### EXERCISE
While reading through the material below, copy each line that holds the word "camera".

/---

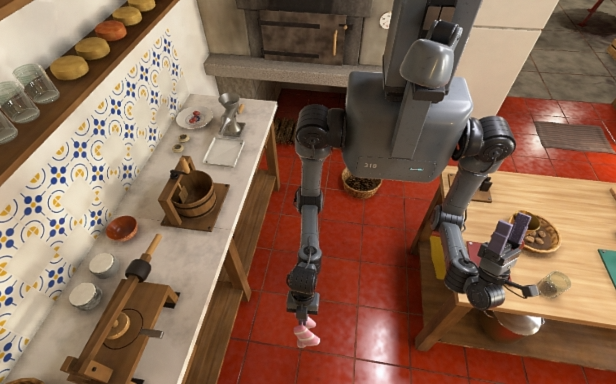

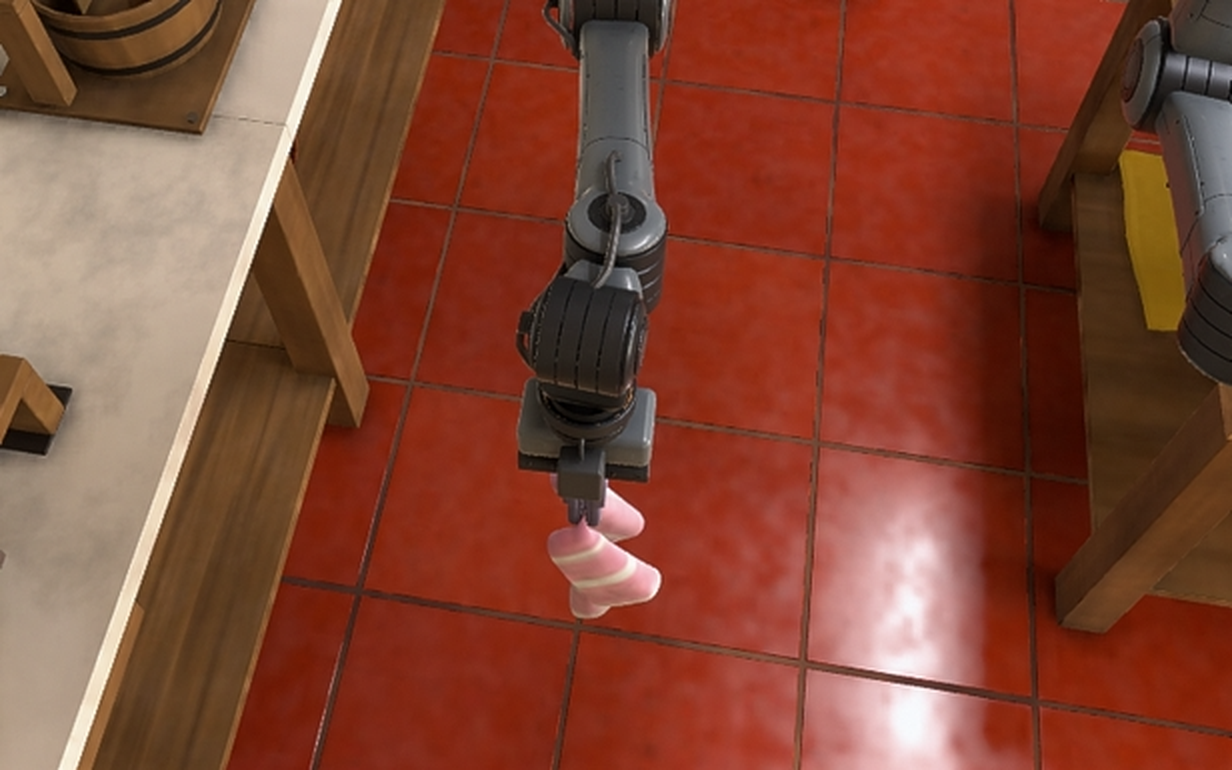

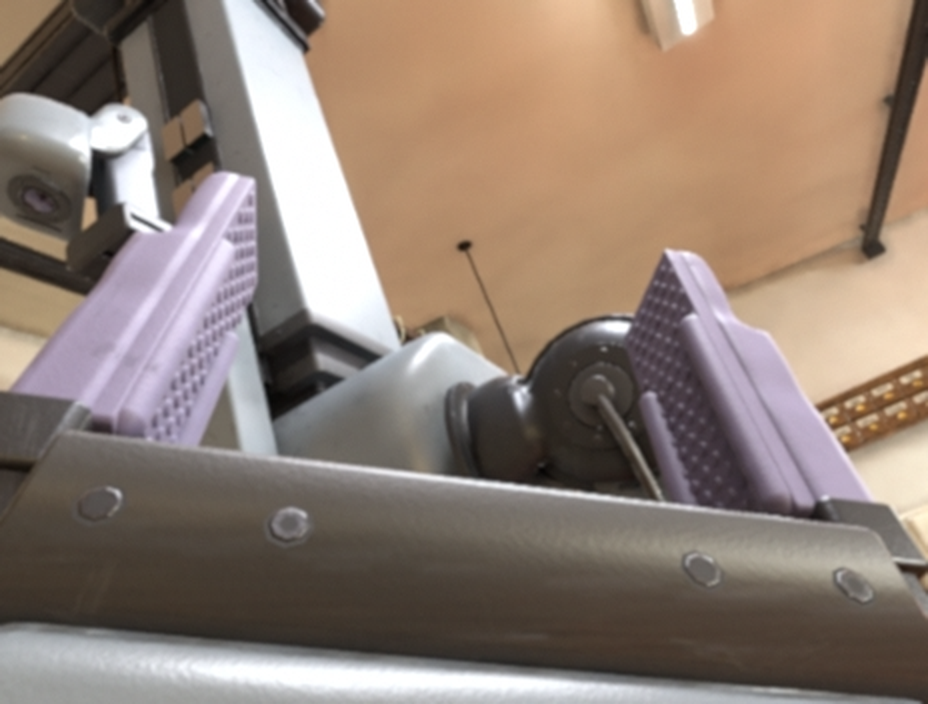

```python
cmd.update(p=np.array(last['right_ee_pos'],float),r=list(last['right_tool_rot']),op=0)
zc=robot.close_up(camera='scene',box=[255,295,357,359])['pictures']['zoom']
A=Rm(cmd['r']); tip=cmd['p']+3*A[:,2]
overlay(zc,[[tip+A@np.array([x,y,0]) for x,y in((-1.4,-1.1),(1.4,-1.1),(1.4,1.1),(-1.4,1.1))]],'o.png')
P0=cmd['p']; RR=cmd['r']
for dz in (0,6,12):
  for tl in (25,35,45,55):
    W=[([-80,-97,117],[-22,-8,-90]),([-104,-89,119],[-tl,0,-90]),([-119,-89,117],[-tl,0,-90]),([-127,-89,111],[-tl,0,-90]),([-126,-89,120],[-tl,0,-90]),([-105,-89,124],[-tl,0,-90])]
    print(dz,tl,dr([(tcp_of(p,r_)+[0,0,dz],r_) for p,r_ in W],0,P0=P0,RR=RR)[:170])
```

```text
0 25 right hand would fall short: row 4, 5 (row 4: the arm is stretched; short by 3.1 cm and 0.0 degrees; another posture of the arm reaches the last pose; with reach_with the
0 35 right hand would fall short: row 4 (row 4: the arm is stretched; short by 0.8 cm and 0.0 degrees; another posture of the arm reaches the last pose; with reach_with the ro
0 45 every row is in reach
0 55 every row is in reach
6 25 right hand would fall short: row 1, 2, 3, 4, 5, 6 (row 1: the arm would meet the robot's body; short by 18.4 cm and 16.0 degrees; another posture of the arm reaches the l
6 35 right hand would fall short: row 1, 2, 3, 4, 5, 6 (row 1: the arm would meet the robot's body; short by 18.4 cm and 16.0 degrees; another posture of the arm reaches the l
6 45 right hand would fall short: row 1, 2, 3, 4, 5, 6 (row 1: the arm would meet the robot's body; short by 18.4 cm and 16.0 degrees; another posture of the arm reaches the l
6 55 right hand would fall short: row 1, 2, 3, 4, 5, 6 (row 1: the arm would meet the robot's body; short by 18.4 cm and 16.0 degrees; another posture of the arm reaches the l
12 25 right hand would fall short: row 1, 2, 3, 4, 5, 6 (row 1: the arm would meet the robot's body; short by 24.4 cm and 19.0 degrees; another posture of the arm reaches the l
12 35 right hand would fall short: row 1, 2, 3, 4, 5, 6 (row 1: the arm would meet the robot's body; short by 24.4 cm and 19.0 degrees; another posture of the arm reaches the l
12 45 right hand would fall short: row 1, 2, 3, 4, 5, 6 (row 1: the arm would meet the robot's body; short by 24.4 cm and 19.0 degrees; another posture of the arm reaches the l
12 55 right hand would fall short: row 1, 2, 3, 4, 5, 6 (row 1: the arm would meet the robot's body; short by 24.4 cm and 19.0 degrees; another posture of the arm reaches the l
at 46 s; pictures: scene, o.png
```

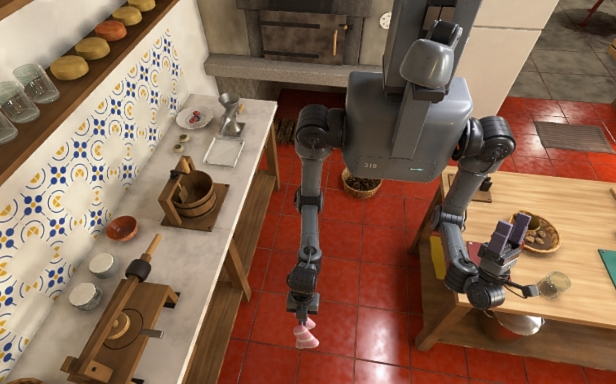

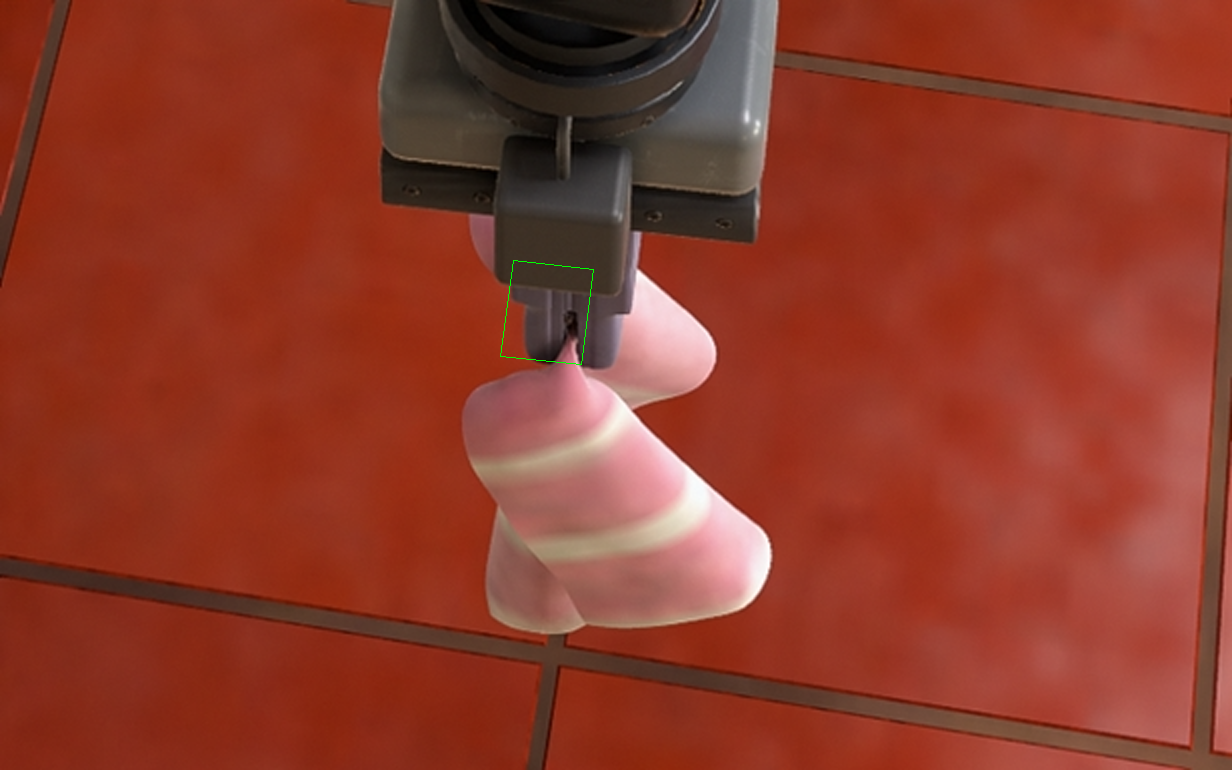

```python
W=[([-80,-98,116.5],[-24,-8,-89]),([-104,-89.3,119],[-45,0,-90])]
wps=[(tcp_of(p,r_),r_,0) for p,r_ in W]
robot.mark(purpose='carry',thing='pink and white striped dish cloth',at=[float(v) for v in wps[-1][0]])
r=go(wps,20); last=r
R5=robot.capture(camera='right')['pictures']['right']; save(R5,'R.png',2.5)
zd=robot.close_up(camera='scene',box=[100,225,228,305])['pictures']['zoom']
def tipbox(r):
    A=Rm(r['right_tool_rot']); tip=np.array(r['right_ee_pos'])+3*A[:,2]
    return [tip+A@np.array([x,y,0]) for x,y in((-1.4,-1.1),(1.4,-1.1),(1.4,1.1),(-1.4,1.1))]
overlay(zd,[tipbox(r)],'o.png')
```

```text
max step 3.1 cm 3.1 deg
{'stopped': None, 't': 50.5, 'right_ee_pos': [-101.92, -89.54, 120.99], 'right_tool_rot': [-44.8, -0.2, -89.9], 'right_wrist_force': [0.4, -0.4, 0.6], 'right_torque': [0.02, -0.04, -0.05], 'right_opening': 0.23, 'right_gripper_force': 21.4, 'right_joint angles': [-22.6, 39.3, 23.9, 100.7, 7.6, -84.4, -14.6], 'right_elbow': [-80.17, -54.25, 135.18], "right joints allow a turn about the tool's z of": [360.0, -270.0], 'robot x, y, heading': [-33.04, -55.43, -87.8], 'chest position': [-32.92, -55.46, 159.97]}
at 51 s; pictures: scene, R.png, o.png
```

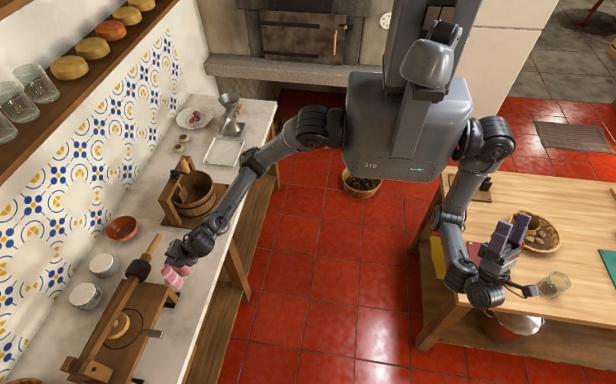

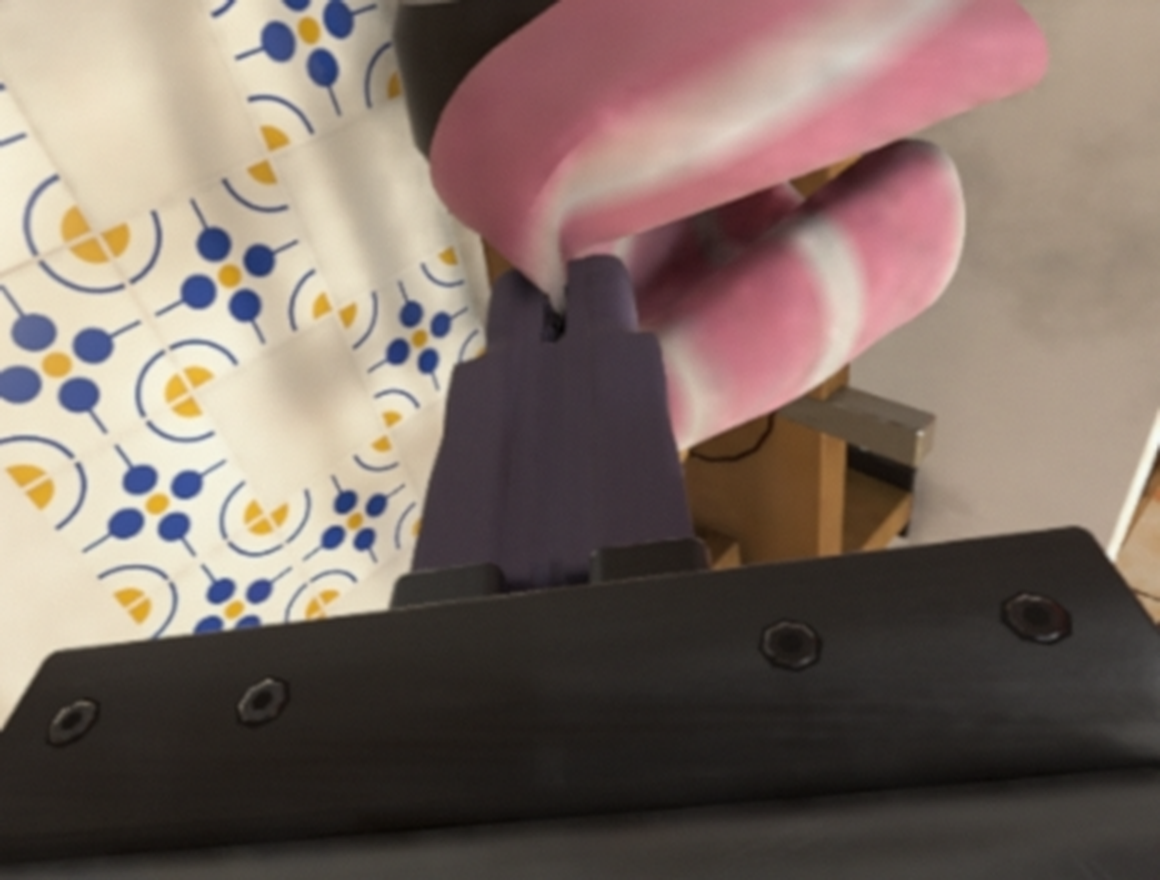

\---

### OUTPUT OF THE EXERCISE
zc=robot.close_up(camera='scene',box=[255,295,357,359])['pictures']['zoom']
R5=robot.capture(camera='right')['pictures']['right']; save(R5,'R.png',2.5)
zd=robot.close_up(camera='scene',box=[100,225,228,305])['pictures']['zoom']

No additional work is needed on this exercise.